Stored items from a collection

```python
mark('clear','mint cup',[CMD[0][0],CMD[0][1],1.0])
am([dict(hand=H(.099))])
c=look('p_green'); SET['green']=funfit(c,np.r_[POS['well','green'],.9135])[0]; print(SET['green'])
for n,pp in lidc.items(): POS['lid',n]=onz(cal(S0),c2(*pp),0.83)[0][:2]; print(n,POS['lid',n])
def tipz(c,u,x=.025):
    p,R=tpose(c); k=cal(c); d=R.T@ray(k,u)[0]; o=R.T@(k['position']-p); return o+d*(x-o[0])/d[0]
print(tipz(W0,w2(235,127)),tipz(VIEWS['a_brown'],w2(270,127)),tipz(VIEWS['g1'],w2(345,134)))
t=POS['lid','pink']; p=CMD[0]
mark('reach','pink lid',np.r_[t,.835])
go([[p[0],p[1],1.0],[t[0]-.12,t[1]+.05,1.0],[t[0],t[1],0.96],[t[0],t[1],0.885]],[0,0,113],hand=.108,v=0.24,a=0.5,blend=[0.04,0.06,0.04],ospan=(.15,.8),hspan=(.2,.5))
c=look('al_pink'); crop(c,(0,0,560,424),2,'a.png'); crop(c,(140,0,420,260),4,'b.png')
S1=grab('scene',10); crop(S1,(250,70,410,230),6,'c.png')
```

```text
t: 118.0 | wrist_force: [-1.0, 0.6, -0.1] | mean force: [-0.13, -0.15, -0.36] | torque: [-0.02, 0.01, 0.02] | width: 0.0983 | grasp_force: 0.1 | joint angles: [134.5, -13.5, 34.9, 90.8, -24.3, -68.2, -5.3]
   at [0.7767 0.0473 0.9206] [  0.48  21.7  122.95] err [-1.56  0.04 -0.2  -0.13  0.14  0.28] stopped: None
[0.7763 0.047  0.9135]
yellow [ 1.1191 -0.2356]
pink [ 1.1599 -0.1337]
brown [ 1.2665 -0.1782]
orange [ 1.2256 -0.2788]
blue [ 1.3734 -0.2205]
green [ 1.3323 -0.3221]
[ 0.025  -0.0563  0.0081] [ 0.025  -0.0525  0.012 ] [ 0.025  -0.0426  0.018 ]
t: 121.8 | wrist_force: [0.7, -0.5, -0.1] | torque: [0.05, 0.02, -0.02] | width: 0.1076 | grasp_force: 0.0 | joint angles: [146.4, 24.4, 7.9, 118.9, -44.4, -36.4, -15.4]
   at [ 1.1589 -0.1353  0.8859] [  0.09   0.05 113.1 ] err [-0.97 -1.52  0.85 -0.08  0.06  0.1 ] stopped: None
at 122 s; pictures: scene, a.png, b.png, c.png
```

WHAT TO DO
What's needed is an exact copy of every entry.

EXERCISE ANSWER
```python
mark('clear','mint cup',[CMD[0][0],CMD[0][1],1.0])
am([dict(hand=H(.099))])
c=look('p_green'); SET['green']=funfit(c,np.r_[POS['well','green'],.9135])[0]; print(SET['green'])
for n,pp in lidc.items(): POS['lid',n]=onz(cal(S0),c2(*pp),0.83)[0][:2]; print(n,POS['lid',n])
def tipz(c,u,x=.025):
    p,R=tpose(c); k=cal(c); d=R.T@ray(k,u)[0]; o=R.T@(k['position']-p); return o+d*(x-o[0])/d[0]
print(tipz(W0,w2(235,127)),tipz(VIEWS['a_brown'],w2(270,127)),tipz(VIEWS['g1'],w2(345,134)))
t=POS['lid','pink']; p=CMD[0]
mark('reach','pink lid',np.r_[t,.835])
go([[p[0],p[1],1.0],[t[0]-.12,t[1]+.05,1.0],[t[0],t[1],0.96],[t[0],t[1],0.885]],[0,0,113],hand=.108,v=0.24,a=0.5,blend=[0.04,0.06,0.04],ospan=(.15,.8),hspan=(.2,.5))
c=look('al_pink'); crop(c,(0,0,560,424),2,'a.png'); crop(c,(140,0,420,260),4,'b.png')
S1=grab('scene',10); crop(S1,(250,70,410,230),6,'c.png')
```

```text
t: 118.0 | wrist_force: [-1.0, 0.6, -0.1] | mean force: [-0.13, -0.15, -0.36] | torque: [-0.02, 0.01, 0.02] | width: 0.0983 | grasp_force: 0.1 | joint angles: [134.5, -13.5, 34.9, 90.8, -24.3, -68.2, -5.3]
   at [0.7767 0.0473 0.9206] [  0.48  21.7  122.95] err [-1.56  0.04 -0.2  -0.13  0.14  0.28] stopped: None
[0.7763 0.047  0.9135]
yellow [ 1.1191 -0.2356]
pink [ 1.1599 -0.1337]
brown [ 1.2665 -0.1782]
orange [ 1.2256 -0.2788]
blue [ 1.3734 -0.2205]
green [ 1.3323 -0.3221]
[ 0.025  -0.0563  0.0081] [ 0.025  -0.0525  0.012 ] [ 0.025  -0.0426  0.018 ]
t: 121.8 | wrist_force: [0.7, -0.5, -0.1] | torque: [0.05, 0.02, -0.02] | width: 0.1076 | grasp_force: 0.0 | joint angles: [146.4, 24.4, 7.9, 118.9, -44.4, -36.4, -15.4]
   at [ 1.1589 -0.1353  0.8859] [  0.09   0.05 113.1 ] err [-0.97 -1.52  0.85 -0.08  0.06  0.1 ] stopped: None
at 122 s; pictures: scene, a.png, b.png, c.png
```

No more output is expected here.